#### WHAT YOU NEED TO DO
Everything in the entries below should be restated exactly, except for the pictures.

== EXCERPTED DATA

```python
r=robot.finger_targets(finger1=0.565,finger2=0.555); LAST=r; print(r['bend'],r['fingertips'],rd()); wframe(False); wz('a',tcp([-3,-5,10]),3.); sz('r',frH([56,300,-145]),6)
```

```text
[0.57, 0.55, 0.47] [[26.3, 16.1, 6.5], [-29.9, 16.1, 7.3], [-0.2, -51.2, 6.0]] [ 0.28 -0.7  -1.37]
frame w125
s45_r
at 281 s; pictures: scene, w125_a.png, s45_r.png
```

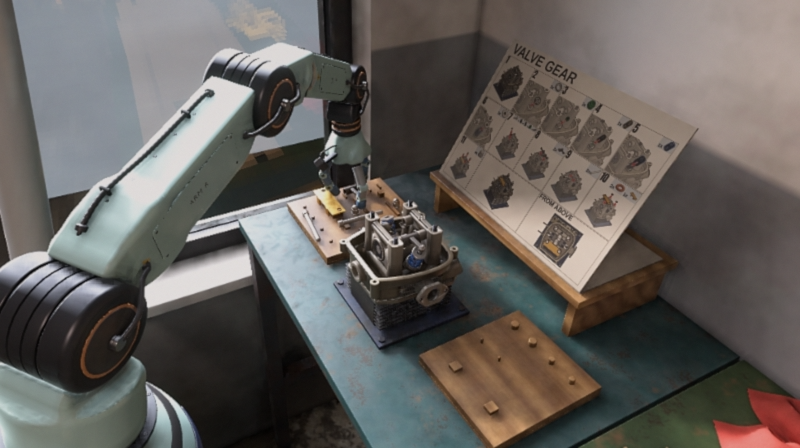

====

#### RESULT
```python
r=robot.finger_targets(finger1=0.565,finger2=0.555); LAST=r; print(r['bend'],r['fingertips'],rd()); wframe(False); wz('a',tcp([-3,-5,10]),3.); sz('r',frH([56,300,-145]),6)
```

```text
[0.57, 0.55, 0.47] [[26.3, 16.1, 6.5], [-29.9, 16.1, 7.3], [-0.2, -51.2, 6.0]] [ 0.28 -0.7  -1.37]
frame w125
s45_r
at 281 s; pictures: scene, w125_a.png, s45_r.png
```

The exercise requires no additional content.